Creative director Lars Gustavsson said that DICE shipped Battlefield 3 with “probably the worst setups ever” and that Battlefield 4 won’t make the same mistake.
DICE has spoken about the unlock system in Battlefield 3, saying that it was difficult for new players to compete online.
“We shipped Battlefield 3, which we should be slapped for, with probably the worst setups ever,” said DICE creative director Lars Gustavsson in an interview with VG247.
Battlefield 3 required players to achieve kills to unlock both weapons and the customisations for them, such as red dot sights and silencers. The same unlock system also applied to the game’s vehicles, with Gustavsson saying that this made planes in particular especially challenging for new players.
“As a pilot, you had to fly your plane and only kill other planes with your cannons,” he said. “You didn’t have any countermeasures; you didn’t have any missiles. And that’s basically for the best of the best pilots; that’s what they should do to show their skills.”
Beginners, he added, “should have countermeasures, you should have heat-seeking missiles to give you a smooth ride into the game and then from there on you should customize.”
Elsewhere in the interview, Gustavsson said the team at DICE have worked on latency and the game’s UI to also streamline Battlefield 4 for beginner players.
“With Battlefield 4 we’ve done numerous things,” he said. “We heard this feedback once again from Battlefield 3. We did a lot of tests; some of them were simple stuff just directly correlating to input latency and stuff like that. People were behind an enemy; they thought they had a perfect kill, but with latency and everything it turned out that they missed, and they wondered why.”

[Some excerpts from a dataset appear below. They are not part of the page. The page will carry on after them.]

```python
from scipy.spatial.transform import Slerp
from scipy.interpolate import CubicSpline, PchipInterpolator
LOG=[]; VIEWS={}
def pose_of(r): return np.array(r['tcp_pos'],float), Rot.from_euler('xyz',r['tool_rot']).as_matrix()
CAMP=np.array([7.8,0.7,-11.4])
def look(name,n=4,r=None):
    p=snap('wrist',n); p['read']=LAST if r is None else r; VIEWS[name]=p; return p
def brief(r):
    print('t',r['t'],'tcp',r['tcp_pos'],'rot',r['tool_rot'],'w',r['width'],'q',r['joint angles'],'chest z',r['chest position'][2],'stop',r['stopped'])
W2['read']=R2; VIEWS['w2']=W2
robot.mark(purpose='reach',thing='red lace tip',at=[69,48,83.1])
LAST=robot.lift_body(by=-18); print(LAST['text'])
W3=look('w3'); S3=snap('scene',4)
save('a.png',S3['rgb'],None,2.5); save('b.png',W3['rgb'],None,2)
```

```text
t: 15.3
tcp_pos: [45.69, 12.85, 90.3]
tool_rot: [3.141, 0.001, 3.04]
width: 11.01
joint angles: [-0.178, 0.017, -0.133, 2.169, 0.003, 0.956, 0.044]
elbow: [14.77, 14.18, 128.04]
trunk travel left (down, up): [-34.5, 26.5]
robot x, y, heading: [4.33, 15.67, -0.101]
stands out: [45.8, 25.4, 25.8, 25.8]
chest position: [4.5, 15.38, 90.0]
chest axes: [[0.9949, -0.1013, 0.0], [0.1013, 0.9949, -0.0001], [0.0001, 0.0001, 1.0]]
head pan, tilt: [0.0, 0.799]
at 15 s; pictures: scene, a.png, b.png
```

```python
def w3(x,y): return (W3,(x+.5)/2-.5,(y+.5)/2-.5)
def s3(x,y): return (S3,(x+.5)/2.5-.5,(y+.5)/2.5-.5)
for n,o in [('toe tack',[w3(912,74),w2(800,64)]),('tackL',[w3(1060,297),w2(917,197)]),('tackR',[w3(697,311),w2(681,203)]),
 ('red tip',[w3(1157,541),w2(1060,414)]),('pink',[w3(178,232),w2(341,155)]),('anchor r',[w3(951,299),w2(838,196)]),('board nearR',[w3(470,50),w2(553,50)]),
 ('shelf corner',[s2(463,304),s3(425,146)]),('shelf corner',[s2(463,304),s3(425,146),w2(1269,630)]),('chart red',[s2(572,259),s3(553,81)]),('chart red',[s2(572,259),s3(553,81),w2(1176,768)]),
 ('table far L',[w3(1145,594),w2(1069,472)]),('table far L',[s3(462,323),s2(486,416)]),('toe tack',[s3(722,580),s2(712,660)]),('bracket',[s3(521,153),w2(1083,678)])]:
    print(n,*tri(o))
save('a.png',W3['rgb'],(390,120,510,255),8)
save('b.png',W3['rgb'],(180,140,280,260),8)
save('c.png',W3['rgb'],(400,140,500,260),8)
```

“So we’ve worked with latency,” he continued. “We’ve added a test range where you can learn to fly the transport helicopter, not crash it into your friends. We’ve reworked menus to give you a much better understanding of how you customize–comparisons when you add attachments that give you a better understanding, just like racing games.”
“We have reworked the spawn menu, just the concept of spawning in; in most games you just end up somewhere random, but here we have a choice. We have to try to show that in a much more visual way. So we’ve done rigorous testing on that one. Game mode movies and so on.”
“We’ve definitely done a lot to smooth the learning curve,” he concluded.
Battlefield 4 will be released on October 29 for the Xbox 360, PlayStation 3, and PC. Xbox One and PlayStation 4 versions will follow at launch.